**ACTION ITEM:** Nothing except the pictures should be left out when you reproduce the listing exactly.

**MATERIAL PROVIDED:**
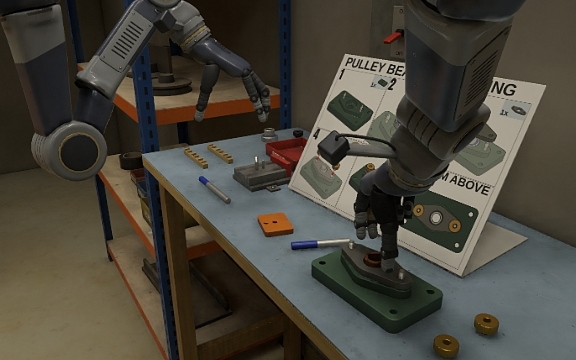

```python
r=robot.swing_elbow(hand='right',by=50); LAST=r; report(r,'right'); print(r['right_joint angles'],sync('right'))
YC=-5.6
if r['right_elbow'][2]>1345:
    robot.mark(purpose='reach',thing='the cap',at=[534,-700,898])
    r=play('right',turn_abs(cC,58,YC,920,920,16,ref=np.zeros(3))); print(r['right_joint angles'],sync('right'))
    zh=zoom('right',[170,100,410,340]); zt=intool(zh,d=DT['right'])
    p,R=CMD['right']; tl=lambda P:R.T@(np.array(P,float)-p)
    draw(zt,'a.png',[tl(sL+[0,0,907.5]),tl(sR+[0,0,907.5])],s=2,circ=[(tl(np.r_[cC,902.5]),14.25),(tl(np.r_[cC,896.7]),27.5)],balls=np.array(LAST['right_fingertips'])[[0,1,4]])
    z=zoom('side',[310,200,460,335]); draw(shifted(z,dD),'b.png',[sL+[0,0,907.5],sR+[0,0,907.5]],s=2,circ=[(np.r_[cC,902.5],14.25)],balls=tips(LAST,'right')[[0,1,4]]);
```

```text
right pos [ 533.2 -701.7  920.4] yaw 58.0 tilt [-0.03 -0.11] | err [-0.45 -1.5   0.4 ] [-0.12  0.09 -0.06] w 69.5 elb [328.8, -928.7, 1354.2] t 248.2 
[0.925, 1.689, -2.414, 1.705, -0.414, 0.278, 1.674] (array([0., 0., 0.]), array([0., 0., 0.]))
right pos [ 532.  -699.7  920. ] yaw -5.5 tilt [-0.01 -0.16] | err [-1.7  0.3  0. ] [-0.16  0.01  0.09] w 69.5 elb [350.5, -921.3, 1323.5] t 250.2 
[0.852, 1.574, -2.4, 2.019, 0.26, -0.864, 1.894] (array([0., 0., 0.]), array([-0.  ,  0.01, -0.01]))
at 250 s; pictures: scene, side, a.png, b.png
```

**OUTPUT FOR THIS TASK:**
```python
r=robot.swing_elbow(hand='right',by=50); LAST=r; report(r,'right'); print(r['right_joint angles'],sync('right'))
YC=-5.6
if r['right_elbow'][2]>1345:
    robot.mark(purpose='reach',thing='the cap',at=[534,-700,898])
    r=play('right',turn_abs(cC,58,YC,920,920,16,ref=np.zeros(3))); print(r['right_joint angles'],sync('right'))
    zh=zoom('right',[170,100,410,340]); zt=intool(zh,d=DT['right'])
    p,R=CMD['right']; tl=lambda P:R.T@(np.array(P,float)-p)
    draw(zt,'a.png',[tl(sL+[0,0,907.5]),tl(sR+[0,0,907.5])],s=2,circ=[(tl(np.r_[cC,902.5]),14.25),(tl(np.r_[cC,896.7]),27.5)],balls=np.array(LAST['right_fingertips'])[[0,1,4]])
    z=zoom('side',[310,200,460,335]); draw(shifted(z,dD),'b.png',[sL+[0,0,907.5],sR+[0,0,907.5]],s=2,circ=[(np.r_[cC,902.5],14.25)],balls=tips(LAST,'right')[[0,1,4]]);
```

```text
right pos [ 533.2 -701.7  920.4] yaw 58.0 tilt [-0.03 -0.11] | err [-0.45 -1.5   0.4 ] [-0.12  0.09 -0.06] w 69.5 elb [328.8, -928.7, 1354.2] t 248.2 
[0.925, 1.689, -2.414, 1.705, -0.414, 0.278, 1.674] (array([0., 0., 0.]), array([0., 0., 0.]))
right pos [ 532.  -699.7  920. ] yaw -5.5 tilt [-0.01 -0.16] | err [-1.7  0.3  0. ] [-0.16  0.01  0.09] w 69.5 elb [350.5, -921.3, 1323.5] t 250.2 
[0.852, 1.574, -2.4, 2.019, 0.26, -0.864, 1.894] (array([0., 0., 0.]), array([-0.  ,  0.01, -0.01]))
at 250 s; pictures: scene, side, a.png, b.png
```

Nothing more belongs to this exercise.